Thursday, November 27, 2003

here i sit.
thinking what you are doing.
hopelessly desiring.
maybe i should have been.
there. here. everywhere.
except the places i been. the places i am in.
this insatiable want.
this locked up circle.
simply a vicious cycle.
when i see you again.
let me know.
what you did.
when i wasnt there with you.

when the clock strikes 75.
what will i , where will i,
be when these tresses grey
maybe without a lapse of luxury
maybe richly endowed with material possessions
one thing's for sure
these muscles & skin
would desire for manual work
whilst voices would yelp
whilst eyes would stare
this body of mine
would crave. an insatiable want.
for movements. for sweat. work i cant do without.
let me justify my existence
before i lie beneath these red soils
in a cold wooden box.

time for rest. for some. time for transitions.
time to breathe in slow. time to hum to life.
time to slumber more. time to watch the clouds glide past.
for me. time to hear more voices.

i just have to learn. to live like a kid once again.
the real world. has sadly made me.
think. act. dream in ways i choose not too.
i want to waddle in the mud. bake in the sun.
i want to not ponder about this world.
i want to befriend the old. not the young.
whose hearts are hardened. ears are shut. and eyes see nothing.
i want to renew my ties. with this life.

Monday, November 24, 2003

life used to be lived in minutes,
life is now lived in seconds.
soon nano seconds.


yesterday i cried
a hundred billon tears
on every channel of thought

yesterday i cried
for all the plans i made
but never found the time

so many places we crawl around
so little places we explore around
down on fours
but never realising
kissed the ground
never really breathing
life. just breathing to stay alive.

instant indication, maximum appeal
it dawned on me like a child
everyday is passing by
moments past me by
didnt feel a thing
could almost hear me sigh
time to change, make it past
those days go by
at the speed of life


the weaning brain. these helpless thoughts. those fallen dreams. watch the incessant tears. taste the bittersweet regrets. i sort of see this coming, i sort of see myself lamenting. excrutiating. lying in the pool of stagnation. the refusal of moving a limb. the refusal of thinking straight. the conduciveness of free time. to entertain foolish vices. to entertain huge bubbles of day dreamings. with eyes wide opened. i continue harbouring these thoughts. knowing that time turns no back.



Sunday, November 23, 2003

i stared at the mirror. to see myself blinking

the path ahead. sees no end.
the road up next. sees no bend.
yet once i am on it. potholes. bends. and humps thrive.

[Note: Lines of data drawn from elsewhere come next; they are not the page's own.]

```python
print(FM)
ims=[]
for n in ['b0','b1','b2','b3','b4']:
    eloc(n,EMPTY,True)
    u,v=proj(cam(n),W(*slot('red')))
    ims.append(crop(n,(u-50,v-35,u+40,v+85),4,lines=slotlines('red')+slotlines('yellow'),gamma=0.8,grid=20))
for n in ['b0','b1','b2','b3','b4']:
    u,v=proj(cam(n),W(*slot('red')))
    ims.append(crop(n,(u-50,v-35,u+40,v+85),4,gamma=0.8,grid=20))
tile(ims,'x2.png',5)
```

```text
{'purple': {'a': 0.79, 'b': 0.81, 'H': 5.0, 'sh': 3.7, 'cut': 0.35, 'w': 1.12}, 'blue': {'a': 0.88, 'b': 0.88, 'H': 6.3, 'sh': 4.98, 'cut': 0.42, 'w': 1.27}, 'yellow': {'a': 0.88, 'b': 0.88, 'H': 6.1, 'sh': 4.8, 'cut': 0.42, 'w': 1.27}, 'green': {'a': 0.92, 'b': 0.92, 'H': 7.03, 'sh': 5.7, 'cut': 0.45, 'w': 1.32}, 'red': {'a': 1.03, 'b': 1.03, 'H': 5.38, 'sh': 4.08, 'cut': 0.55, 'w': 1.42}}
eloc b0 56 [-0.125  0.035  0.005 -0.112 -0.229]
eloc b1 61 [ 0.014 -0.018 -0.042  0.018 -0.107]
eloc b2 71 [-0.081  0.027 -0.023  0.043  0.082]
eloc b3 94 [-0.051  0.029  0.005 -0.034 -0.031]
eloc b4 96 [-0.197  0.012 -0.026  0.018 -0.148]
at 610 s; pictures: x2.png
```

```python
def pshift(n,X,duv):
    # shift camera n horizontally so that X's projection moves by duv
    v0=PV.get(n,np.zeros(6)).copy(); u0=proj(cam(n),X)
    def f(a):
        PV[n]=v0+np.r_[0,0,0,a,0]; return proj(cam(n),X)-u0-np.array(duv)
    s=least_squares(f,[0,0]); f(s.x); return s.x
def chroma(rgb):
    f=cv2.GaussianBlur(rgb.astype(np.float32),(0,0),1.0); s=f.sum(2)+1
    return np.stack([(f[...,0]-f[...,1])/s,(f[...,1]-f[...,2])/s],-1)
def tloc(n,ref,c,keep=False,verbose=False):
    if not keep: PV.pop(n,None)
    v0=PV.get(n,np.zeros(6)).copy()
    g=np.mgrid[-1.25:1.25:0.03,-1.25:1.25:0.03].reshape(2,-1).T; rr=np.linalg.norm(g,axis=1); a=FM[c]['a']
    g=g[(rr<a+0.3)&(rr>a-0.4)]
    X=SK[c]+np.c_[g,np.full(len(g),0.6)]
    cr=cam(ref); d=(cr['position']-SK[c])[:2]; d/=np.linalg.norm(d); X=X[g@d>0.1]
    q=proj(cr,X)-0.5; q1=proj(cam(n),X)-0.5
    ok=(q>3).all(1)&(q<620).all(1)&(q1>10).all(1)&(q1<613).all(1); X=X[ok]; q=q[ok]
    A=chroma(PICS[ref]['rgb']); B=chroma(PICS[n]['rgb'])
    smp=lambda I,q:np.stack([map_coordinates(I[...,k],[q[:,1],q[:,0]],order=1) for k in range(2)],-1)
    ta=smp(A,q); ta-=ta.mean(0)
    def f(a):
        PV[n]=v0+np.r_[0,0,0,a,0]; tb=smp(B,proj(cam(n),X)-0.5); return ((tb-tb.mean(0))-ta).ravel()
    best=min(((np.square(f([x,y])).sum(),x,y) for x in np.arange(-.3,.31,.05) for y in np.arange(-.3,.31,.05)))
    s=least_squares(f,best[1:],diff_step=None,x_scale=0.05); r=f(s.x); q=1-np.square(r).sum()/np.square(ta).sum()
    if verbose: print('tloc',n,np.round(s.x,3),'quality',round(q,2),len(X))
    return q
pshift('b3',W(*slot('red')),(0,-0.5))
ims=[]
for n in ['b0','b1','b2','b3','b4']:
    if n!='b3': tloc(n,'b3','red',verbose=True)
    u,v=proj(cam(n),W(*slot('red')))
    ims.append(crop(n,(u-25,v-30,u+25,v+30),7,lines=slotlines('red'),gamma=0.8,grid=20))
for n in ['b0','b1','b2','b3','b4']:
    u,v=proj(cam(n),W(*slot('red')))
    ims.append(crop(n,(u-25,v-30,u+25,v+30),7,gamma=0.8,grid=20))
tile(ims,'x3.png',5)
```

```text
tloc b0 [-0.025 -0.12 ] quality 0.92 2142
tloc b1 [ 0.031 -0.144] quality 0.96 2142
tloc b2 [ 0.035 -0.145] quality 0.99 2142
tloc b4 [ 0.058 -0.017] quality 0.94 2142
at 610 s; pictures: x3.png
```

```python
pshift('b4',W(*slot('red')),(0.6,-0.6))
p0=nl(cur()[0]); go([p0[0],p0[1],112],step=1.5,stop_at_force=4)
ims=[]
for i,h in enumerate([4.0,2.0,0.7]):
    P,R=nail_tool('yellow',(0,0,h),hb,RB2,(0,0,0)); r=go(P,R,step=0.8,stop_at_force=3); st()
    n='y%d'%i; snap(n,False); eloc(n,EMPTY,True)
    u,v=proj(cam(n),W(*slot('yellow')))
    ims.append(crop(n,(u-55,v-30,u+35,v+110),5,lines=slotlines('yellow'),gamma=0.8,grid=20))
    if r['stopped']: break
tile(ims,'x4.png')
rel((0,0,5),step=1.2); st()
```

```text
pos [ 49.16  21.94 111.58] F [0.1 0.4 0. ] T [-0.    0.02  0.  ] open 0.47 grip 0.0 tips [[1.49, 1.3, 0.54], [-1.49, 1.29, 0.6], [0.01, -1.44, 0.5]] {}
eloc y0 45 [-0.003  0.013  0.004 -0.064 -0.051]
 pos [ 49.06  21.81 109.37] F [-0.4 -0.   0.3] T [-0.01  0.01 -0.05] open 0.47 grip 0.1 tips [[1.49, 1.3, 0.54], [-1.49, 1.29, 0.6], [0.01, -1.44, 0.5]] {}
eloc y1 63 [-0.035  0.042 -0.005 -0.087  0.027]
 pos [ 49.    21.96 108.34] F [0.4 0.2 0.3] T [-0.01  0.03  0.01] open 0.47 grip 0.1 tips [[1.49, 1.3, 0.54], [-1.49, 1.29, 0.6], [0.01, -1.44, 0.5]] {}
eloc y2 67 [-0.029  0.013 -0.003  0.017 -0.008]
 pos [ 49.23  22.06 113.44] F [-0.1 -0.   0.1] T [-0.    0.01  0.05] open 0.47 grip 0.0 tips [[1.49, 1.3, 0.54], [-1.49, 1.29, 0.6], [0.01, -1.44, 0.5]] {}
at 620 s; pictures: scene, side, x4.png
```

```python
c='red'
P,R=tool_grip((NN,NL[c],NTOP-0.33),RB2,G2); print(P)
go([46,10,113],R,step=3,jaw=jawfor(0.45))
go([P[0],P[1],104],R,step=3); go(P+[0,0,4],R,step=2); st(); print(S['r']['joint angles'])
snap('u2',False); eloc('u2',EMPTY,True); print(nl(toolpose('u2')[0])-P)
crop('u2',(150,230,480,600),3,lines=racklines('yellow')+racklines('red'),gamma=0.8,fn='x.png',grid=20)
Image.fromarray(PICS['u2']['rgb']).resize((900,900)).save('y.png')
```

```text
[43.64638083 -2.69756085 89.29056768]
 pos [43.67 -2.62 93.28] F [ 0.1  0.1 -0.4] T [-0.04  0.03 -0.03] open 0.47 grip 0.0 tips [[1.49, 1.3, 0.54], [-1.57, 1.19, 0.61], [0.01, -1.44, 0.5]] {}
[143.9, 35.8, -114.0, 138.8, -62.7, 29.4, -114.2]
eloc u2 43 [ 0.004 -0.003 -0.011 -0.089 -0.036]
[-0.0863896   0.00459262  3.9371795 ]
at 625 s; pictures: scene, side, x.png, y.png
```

everytime i clicked on my inbox.
i await. i anticipate. i reinterate.
in my head. it arent your character.
and so i rub those falling tears.
and so i stroke that thumping heart.
to pull those high hopes down.
to gravitise. to de-imaginise.
to burst the soap bubble.
bubbling and jostling.
with common sense.

is god your puppeteer. or is he your puppet.

weather's too conducive for deep ponderous thinking. i am imposing a severe censorship on my thoughts.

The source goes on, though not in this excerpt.